En Chine, il existe une société quasi secrète : celle des collectionneurs de 文革 wen ge, - abréviation pour « Révolution culturelle » - qui étend sa toile, telle une araignée, sur tout le territoire de l’ancien Empire du Milieu. Elle possède ses codes, ses signes, ses publications, son marché, ses rites.

Ainsi, depuis la mort du Président Mao, dont le corps embaumé repose soi-disant dans l’horrible mausolée de la place Tian An Men, certains de ces collectionneurs se réunissent-ils dit-on à Pékin chaque 26 décembre (1), en présence de l’une de ses filles, Li Min. J’ai espéré, un temps, faire partie de ces happy few. Non par idolâtrie, mais parce que, nolens volens, j’appartiens à cette confrérie.

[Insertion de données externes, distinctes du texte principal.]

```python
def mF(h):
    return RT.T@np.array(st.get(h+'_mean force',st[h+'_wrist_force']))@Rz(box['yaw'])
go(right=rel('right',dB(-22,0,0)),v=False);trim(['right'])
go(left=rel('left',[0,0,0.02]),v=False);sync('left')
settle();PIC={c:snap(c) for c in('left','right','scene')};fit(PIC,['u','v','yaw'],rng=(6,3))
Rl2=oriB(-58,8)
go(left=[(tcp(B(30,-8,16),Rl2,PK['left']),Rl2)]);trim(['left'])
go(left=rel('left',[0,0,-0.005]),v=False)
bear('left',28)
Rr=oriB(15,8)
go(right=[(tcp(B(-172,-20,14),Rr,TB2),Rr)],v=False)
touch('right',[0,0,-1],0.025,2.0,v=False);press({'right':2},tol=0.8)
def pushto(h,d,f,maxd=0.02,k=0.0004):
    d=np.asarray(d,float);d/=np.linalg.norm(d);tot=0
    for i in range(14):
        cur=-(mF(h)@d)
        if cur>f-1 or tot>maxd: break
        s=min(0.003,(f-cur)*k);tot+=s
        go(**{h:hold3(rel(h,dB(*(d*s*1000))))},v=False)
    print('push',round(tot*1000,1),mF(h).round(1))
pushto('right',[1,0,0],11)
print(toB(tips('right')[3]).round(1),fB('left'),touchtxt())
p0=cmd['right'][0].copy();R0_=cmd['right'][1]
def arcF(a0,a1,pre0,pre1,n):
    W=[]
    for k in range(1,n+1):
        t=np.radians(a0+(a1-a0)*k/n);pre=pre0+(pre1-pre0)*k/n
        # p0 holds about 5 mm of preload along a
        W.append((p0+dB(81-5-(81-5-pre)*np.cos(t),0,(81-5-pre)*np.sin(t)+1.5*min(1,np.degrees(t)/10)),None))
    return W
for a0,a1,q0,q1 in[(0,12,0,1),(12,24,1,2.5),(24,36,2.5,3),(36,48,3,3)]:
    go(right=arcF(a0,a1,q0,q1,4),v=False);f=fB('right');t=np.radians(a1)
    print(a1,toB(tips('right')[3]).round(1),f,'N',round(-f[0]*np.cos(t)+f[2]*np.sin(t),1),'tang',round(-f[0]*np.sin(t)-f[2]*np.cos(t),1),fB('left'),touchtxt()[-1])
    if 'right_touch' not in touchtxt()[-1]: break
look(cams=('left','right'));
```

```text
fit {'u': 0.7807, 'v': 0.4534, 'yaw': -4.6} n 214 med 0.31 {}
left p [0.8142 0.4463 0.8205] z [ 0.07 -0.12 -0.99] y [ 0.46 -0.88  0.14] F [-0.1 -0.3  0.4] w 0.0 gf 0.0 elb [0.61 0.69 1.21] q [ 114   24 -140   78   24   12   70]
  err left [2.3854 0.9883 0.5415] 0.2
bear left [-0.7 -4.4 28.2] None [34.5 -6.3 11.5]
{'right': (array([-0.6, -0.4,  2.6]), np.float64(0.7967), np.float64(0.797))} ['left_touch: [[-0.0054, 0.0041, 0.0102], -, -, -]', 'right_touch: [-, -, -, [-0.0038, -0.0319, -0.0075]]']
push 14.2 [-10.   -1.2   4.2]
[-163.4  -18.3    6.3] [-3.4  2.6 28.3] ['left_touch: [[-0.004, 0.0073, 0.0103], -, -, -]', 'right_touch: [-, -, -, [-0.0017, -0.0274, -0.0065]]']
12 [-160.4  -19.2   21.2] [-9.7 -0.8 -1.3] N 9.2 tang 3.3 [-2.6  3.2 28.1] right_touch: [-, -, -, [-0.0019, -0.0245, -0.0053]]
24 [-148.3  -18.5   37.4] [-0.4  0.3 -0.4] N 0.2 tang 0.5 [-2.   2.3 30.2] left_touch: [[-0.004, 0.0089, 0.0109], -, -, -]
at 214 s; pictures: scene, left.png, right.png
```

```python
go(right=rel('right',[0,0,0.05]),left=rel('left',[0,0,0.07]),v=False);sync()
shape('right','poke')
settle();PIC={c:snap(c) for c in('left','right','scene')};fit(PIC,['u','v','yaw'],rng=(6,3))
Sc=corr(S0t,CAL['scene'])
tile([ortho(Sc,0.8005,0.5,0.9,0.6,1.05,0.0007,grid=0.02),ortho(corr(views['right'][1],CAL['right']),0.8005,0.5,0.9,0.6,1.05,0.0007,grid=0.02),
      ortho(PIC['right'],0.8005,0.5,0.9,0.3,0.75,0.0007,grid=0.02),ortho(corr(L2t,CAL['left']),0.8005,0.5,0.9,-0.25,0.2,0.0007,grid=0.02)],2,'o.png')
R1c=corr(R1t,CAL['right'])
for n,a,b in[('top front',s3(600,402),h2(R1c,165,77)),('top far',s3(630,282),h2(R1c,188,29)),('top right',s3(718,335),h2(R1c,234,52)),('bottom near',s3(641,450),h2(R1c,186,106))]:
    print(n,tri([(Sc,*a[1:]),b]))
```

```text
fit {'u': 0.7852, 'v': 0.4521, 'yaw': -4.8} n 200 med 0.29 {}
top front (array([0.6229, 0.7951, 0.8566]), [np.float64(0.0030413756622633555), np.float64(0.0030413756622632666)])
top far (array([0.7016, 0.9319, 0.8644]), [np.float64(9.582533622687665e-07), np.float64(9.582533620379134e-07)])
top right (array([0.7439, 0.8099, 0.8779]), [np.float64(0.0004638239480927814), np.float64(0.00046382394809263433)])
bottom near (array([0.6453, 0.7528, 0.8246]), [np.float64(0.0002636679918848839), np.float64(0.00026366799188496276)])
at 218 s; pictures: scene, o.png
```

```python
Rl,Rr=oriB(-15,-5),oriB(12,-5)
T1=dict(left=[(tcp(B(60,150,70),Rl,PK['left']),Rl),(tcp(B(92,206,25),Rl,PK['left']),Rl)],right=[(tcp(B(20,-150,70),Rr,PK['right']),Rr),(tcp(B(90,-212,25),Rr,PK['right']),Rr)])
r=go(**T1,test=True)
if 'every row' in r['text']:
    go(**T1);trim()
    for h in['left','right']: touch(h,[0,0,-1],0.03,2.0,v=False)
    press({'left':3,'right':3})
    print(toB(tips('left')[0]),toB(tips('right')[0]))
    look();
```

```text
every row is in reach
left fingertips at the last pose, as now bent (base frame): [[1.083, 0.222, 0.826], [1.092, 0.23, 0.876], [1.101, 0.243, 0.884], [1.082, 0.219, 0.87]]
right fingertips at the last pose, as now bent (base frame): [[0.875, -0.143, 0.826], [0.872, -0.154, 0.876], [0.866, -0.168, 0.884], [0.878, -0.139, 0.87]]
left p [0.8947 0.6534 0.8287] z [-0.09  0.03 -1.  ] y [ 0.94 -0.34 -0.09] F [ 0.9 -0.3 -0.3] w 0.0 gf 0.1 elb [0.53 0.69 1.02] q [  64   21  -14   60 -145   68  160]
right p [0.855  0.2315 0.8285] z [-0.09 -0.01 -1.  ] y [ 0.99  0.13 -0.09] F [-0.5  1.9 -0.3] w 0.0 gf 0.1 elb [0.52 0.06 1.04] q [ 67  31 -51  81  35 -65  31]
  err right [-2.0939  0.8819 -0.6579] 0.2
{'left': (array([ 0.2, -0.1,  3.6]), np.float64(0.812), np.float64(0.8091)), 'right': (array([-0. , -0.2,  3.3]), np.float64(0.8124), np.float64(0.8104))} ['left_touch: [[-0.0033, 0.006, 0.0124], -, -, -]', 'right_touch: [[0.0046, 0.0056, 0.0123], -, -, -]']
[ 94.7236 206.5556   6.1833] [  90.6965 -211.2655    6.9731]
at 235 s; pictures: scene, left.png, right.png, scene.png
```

                                               *

Enfant, je n’ai collectionné ni timbres, ni soldats de plomb. Adulte, quelques œuvres d’art contemporain, quelques photos, voilà tout.

Non, la collectionnite, cette étrange maladie, m’est tombée dessus beaucoup plus tard, en Chine.

Flash-back : en 1987, je propose à la direction du JT d’Antenne 2 de tourner treize histoires courtes pour le 13h et le 20h, à l’occasion du 13ème congrès du Parti Communiste chinois. Avec Christian Hirou, caméraman hors-pair, dont les reportages en Chine ne se comptent plus, nous commençons par couvrir le congrès lui-même, avant d’aborder d’autres thèmes visant à traduire l’atmosphère de l’époque.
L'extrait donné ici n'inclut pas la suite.